ATLANTA - Lawyers for a man convicted of murder for fatally shooting his wife as they rode in an SUV in Atlanta say he did not have a fair trial and are asking Georgia’s highest court to overturn his conviction.
Claud "Tex" McIver, 79, is serving a life sentence after being convicted of felony murder and other charges in the 2016 shooting of his wife, 64-year-old Diane McIver.
There was never any dispute that McIver shot his wife — the question at trial was whether he meant to. Prosecutors said he was driven to kill her because he coveted his wife’s money. Defense attorneys said that was nonsense, that McIver loved his wife dearly and her death was a terrible accident.
McIver was convicted in April 2018 of charges including felony murder and aggravated assault. The Georgia Supreme Court is set to hear oral arguments Wednesday on his appeal of his convictions.
The McIvers were wealthy and well-connected. He was a partner at a prominent labor and employment law firm and served on the state election board. She was president of U.S. Enterprises Inc., the parent company of Corey Airport Services, where she had worked for 43 years.
Dani Jo Carter, a close friend of Diane McIver, was driving the couple’s Ford Expedition the evening of Sept. 25, 2016, as the three returned from a weekend at the McIvers’ horse farm about 75 miles (120 kilometers) east of Atlanta. Diane McIver was in the front passenger seat and Tex McIver was in the back seat behind his wife.
With traffic heavy on the interstate, Carter exited in downtown Atlanta. McIver asked his wife to get his gun from the center console and hand it to him. A short while later, McIver fired the gun once, striking his wife in the back. Carter drove to a hospital where Diane McIver died.
A family friend told news outlets several days after the shooting that the McIvers had worried about unrest surrounding Black Lives Matter protests and feared a carjacking. A few days later, McIver’s attorney at the time told The Atlanta Journal-Constitution there had been no concern about protesters but rather about people in the street in an area frequented by homeless people.
Police in 2016 charged McIver with felony involuntary manslaughter and misdemeanor reckless conduct. But a Fulton County grand jury in 2017 indicted him on charges including murder.
In their appeal, McIver’s attorneys have argued that Fulton County Superior Court Chief Judge Robert McBurney made multiple mistakes during the trial, and the conviction should be reversed.
McBurney was wrong when he refused to tell the jury they could find McIver guilty of misdemeanor involuntary manslaughter based on evidence at trial, McIver’s lawyers argue in a brief submitted to the high court.

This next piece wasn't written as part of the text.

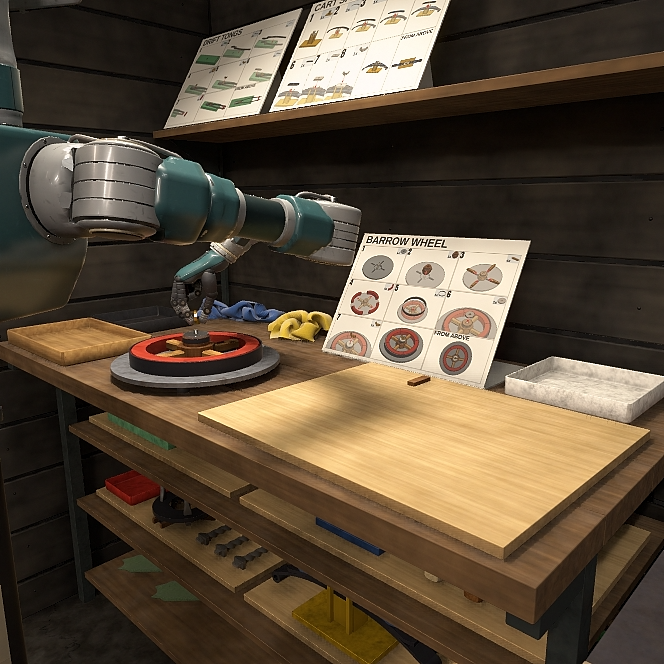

Georgia law says that if evidence exists that a defendant committed a lesser crime, the jury should be given that option, they wrote. Misdemeanor involuntary manslaughter is when someone engages in lawful behavior in an unlawful way that unintentionally causes a death.
Prosecutors argue that McBurney was correct in his instructions to the jury. There was no basis for a misdemeanor involuntary manslaughter charge because no evidence showed that McIver was acting lawfully when the gun fired and his handling of the gun amounted to reckless conduct, they wrote. Furthermore, state lawyers argue, the jury ultimately convicted McIver of aggravated assault and felony murder rather than felony involuntary manslaughter, and it’s unlikely that the court’s decision not to include a misdemeanor involuntary manslaughter charge affected the verdict.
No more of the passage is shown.